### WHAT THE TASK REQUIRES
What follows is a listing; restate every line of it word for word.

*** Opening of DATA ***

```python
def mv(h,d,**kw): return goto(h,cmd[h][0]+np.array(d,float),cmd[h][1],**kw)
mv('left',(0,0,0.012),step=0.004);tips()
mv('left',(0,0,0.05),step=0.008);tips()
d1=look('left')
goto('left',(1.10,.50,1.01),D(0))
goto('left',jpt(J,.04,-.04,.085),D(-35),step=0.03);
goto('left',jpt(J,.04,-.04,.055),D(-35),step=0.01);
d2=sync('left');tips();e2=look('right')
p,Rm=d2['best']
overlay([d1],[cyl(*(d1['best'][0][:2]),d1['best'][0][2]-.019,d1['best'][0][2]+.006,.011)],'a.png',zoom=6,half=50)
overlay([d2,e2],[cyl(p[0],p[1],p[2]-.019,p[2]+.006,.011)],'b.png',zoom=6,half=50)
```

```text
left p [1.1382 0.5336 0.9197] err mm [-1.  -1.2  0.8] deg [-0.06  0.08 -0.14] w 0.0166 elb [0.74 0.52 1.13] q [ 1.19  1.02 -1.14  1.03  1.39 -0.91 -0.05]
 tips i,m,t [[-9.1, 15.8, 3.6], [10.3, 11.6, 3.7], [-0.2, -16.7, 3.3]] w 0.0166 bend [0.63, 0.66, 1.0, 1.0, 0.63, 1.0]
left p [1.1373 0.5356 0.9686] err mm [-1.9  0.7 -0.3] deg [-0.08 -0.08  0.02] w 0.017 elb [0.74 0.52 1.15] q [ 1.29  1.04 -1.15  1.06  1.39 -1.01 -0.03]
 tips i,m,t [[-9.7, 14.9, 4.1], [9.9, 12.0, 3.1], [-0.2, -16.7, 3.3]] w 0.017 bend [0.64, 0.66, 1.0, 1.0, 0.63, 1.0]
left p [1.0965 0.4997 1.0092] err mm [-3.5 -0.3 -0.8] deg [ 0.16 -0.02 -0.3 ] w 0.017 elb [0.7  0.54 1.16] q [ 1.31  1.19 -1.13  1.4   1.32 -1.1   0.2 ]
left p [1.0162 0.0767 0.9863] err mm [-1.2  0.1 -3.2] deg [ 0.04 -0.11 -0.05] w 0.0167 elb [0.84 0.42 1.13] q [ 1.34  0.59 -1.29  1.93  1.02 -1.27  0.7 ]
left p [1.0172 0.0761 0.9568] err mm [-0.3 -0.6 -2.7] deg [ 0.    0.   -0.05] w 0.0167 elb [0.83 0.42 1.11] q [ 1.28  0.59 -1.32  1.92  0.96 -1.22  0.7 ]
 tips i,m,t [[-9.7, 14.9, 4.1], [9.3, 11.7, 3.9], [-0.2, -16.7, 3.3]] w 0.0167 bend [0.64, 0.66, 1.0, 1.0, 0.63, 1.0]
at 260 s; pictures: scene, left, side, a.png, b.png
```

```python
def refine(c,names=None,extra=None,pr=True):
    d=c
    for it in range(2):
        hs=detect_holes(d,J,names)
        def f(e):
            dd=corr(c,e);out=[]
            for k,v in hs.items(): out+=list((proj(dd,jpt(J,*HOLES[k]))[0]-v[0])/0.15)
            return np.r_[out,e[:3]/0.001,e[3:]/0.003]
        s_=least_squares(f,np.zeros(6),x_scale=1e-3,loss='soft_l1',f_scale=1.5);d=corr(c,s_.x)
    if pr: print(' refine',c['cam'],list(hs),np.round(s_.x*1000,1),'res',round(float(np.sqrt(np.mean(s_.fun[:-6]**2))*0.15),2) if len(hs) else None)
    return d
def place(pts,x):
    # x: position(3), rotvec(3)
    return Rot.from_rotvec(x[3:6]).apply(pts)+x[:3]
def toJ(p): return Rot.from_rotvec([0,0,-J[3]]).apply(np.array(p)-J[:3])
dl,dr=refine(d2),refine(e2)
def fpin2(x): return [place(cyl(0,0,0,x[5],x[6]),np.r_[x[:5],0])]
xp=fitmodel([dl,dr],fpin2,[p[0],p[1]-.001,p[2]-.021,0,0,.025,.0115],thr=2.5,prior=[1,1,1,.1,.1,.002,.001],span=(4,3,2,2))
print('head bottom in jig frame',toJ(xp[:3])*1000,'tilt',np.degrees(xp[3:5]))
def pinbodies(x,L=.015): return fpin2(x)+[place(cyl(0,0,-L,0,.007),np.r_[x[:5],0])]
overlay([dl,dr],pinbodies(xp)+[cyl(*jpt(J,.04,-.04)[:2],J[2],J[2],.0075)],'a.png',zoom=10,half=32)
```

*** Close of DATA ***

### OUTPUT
```python
def mv(h,d,**kw): return goto(h,cmd[h][0]+np.array(d,float),cmd[h][1],**kw)
mv('left',(0,0,0.012),step=0.004);tips()
mv('left',(0,0,0.05),step=0.008);tips()
d1=look('left')
goto('left',(1.10,.50,1.01),D(0))
goto('left',jpt(J,.04,-.04,.085),D(-35),step=0.03);
goto('left',jpt(J,.04,-.04,.055),D(-35),step=0.01);
d2=sync('left');tips();e2=look('right')
p,Rm=d2['best']
overlay([d1],[cyl(*(d1['best'][0][:2]),d1['best'][0][2]-.019,d1['best'][0][2]+.006,.011)],'a.png',zoom=6,half=50)
overlay([d2,e2],[cyl(p[0],p[1],p[2]-.019,p[2]+.006,.011)],'b.png',zoom=6,half=50)
```

```text
left p [1.1382 0.5336 0.9197] err mm [-1.  -1.2  0.8] deg [-0.06  0.08 -0.14] w 0.0166 elb [0.74 0.52 1.13] q [ 1.19  1.02 -1.14  1.03  1.39 -0.91 -0.05]
 tips i,m,t [[-9.1, 15.8, 3.6], [10.3, 11.6, 3.7], [-0.2, -16.7, 3.3]] w 0.0166 bend [0.63, 0.66, 1.0, 1.0, 0.63, 1.0]
left p [1.1373 0.5356 0.9686] err mm [-1.9  0.7 -0.3] deg [-0.08 -0.08  0.02] w 0.017 elb [0.74 0.52 1.15] q [ 1.29  1.04 -1.15  1.06  1.39 -1.01 -0.03]
 tips i,m,t [[-9.7, 14.9, 4.1], [9.9, 12.0, 3.1], [-0.2, -16.7, 3.3]] w 0.017 bend [0.64, 0.66, 1.0, 1.0, 0.63, 1.0]
left p [1.0965 0.4997 1.0092] err mm [-3.5 -0.3 -0.8] deg [ 0.16 -0.02 -0.3 ] w 0.017 elb [0.7  0.54 1.16] q [ 1.31  1.19 -1.13  1.4   1.32 -1.1   0.2 ]
left p [1.0162 0.0767 0.9863] err mm [-1.2  0.1 -3.2] deg [ 0.04 -0.11 -0.05] w 0.0167 elb [0.84 0.42 1.13] q [ 1.34  0.59 -1.29  1.93  1.02 -1.27  0.7 ]
left p [1.0172 0.0761 0.9568] err mm [-0.3 -0.6 -2.7] deg [ 0.    0.   -0.05] w 0.0167 elb [0.83 0.42 1.11] q [ 1.28  0.59 -1.32  1.92  0.96 -1.22  0.7 ]
 tips i,m,t [[-9.7, 14.9, 4.1], [9.3, 11.7, 3.9], [-0.2, -16.7, 3.3]] w 0.0167 bend [0.64, 0.66, 1.0, 1.0, 0.63, 1.0]
at 260 s; pictures: scene, left, side, a.png, b.png
```

```python
def refine(c,names=None,extra=None,pr=True):
    d=c
    for it in range(2):
        hs=detect_holes(d,J,names)
        def f(e):
            dd=corr(c,e);out=[]
            for k,v in hs.items(): out+=list((proj(dd,jpt(J,*HOLES[k]))[0]-v[0])/0.15)
            return np.r_[out,e[:3]/0.001,e[3:]/0.003]
        s_=least_squares(f,np.zeros(6),x_scale=1e-3,loss='soft_l1',f_scale=1.5);d=corr(c,s_.x)
    if pr: print(' refine',c['cam'],list(hs),np.round(s_.x*1000,1),'res',round(float(np.sqrt(np.mean(s_.fun[:-6]**2))*0.15),2) if len(hs) else None)
    return d
def place(pts,x):
    # x: position(3), rotvec(3)
    return Rot.from_rotvec(x[3:6]).apply(pts)+x[:3]
def toJ(p): return Rot.from_rotvec([0,0,-J[3]]).apply(np.array(p)-J[:3])
dl,dr=refine(d2),refine(e2)
def fpin2(x): return [place(cyl(0,0,0,x[5],x[6]),np.r_[x[:5],0])]
xp=fitmodel([dl,dr],fpin2,[p[0],p[1]-.001,p[2]-.021,0,0,.025,.0115],thr=2.5,prior=[1,1,1,.1,.1,.002,.001],span=(4,3,2,2))
print('head bottom in jig frame',toJ(xp[:3])*1000,'tilt',np.degrees(xp[3:5]))
def pinbodies(x,L=.015): return fpin2(x)+[place(cyl(0,0,-L,0,.007),np.r_[x[:5],0])]
overlay([dl,dr],pinbodies(xp)+[cyl(*jpt(J,.04,-.04)[:2],J[2],J[2],.0075)],'a.png',zoom=10,half=32)
```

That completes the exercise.